Es verdad, era un adiós, pero yo guardaba la esperanza de que no lo fuera y que regresarías, pero no, se mezcló el amor con un orgullo despiadado, que te hace llorar a escondidas.
Una maldita despedida que aún maltrata mi adormecido esperar verte entrar por esa puerta,
fue tan fácil para ti poder marcharte, y nunca más ya volver a atrás ni una mirada; y la rosa que corté para tratar de convencerte de volver, aún permanece marchita en mi mano, y marchita también mi alma... Te quedaste en mi clavada, igual que una daga que nadie puede sacar.

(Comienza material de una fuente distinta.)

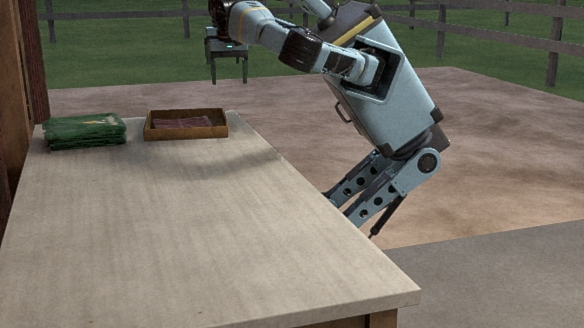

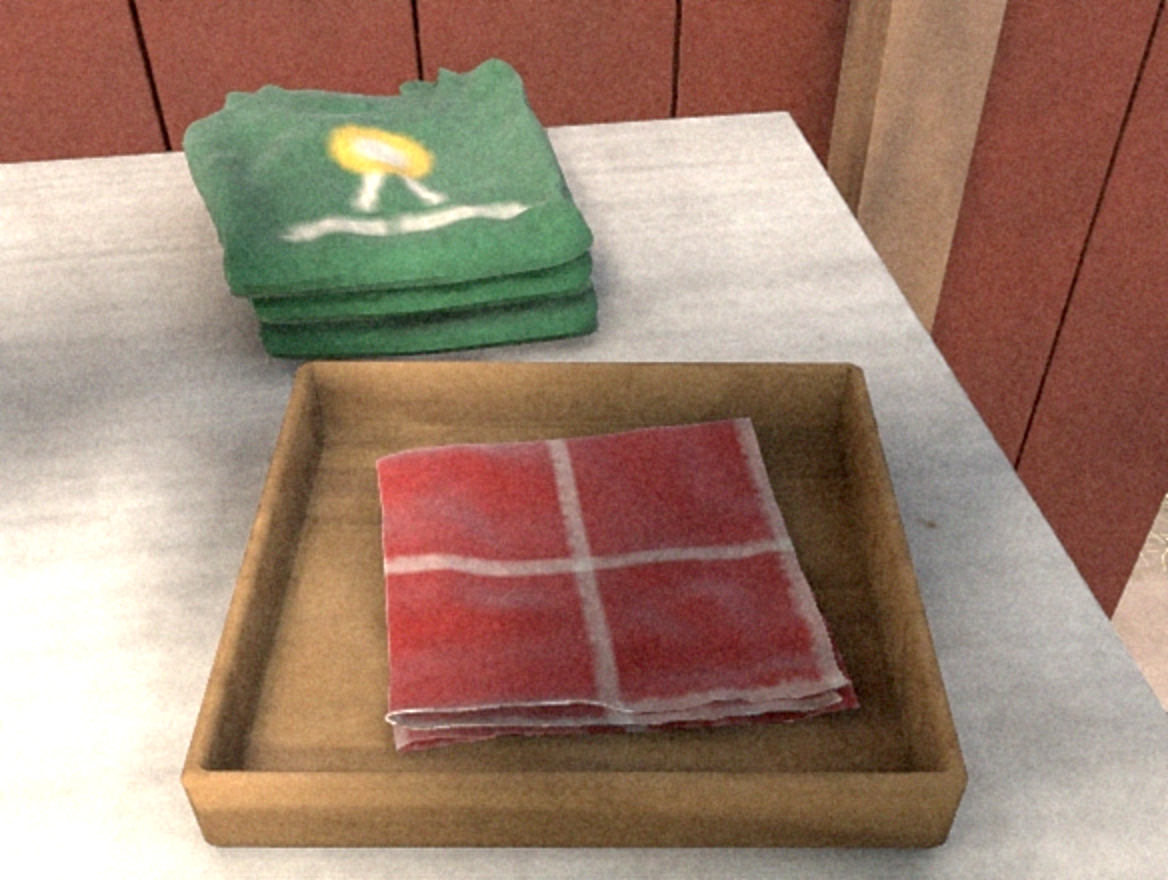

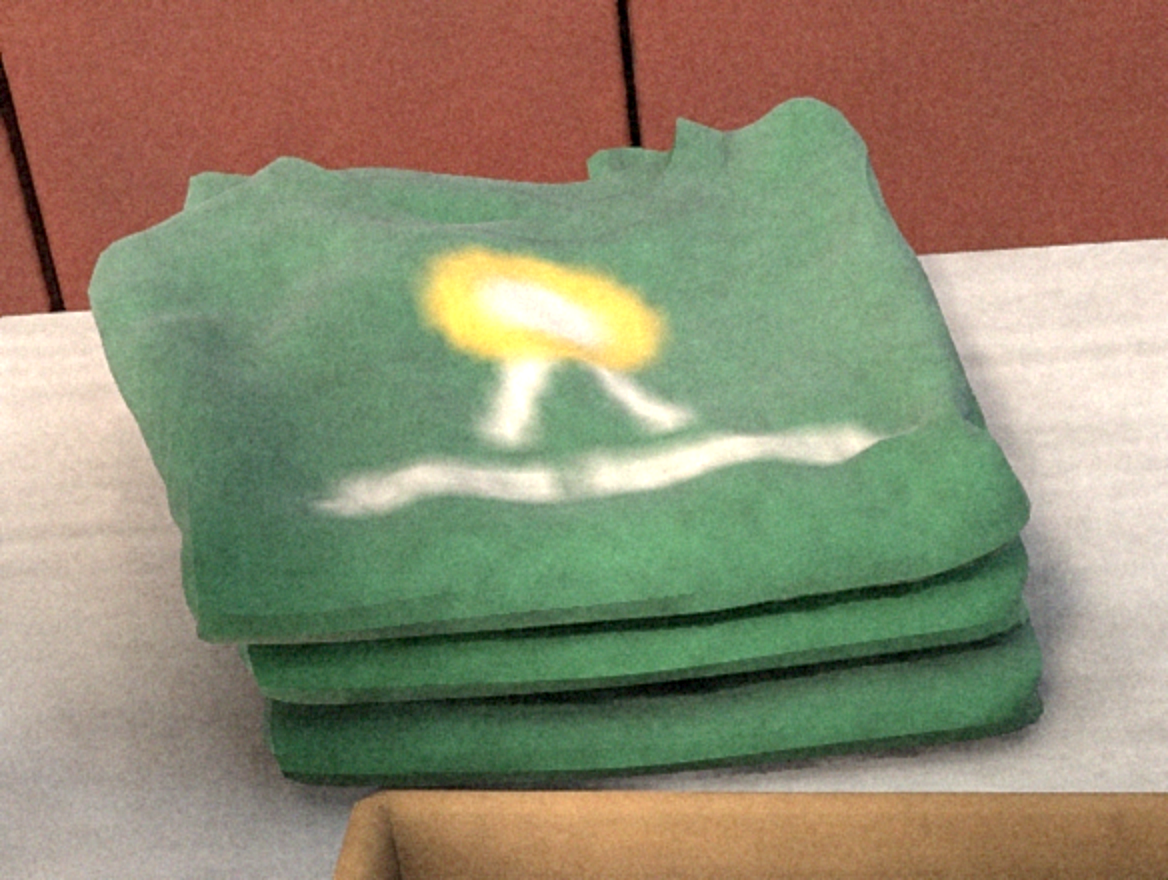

Sí...vives recorriendo mi existencia navegando en los torrentes de mis venas, como el peor de los venenos, cuando pasas navegando en mi cabeza, te apareces frente a mi bella y deliciosa, ahora ajena; y cuando pasas tu barca por el centro de mi corazón, me pierdo entre horrores y es cuando quiero llorar, y recorres con tus remos mis manos que tiemblan porque es cuando añoro acariciar tu hermosura...pero ya no estás...me dejaste moribundo y muero.
Acaso piensas que esto que me queda después de tu partida, ¿se puede llamar vida?
Empiezo a odiar respirar, porque cada vez que exhalo, lo que brota es un suspiro con tu nombre; y mucho menos dormir, porque vienes en mis sueños y te metes en mi cama, y me dices que no te irás más, sabes...a veces me pregunto si de verdad aquel día solo fue una despedida o más bien fue que me morí en tus brazos y por eso no me sueltas.
Y sí....talvez te burles de mi.... Pero hoy... mis lágrimas mojaron mis mejillas.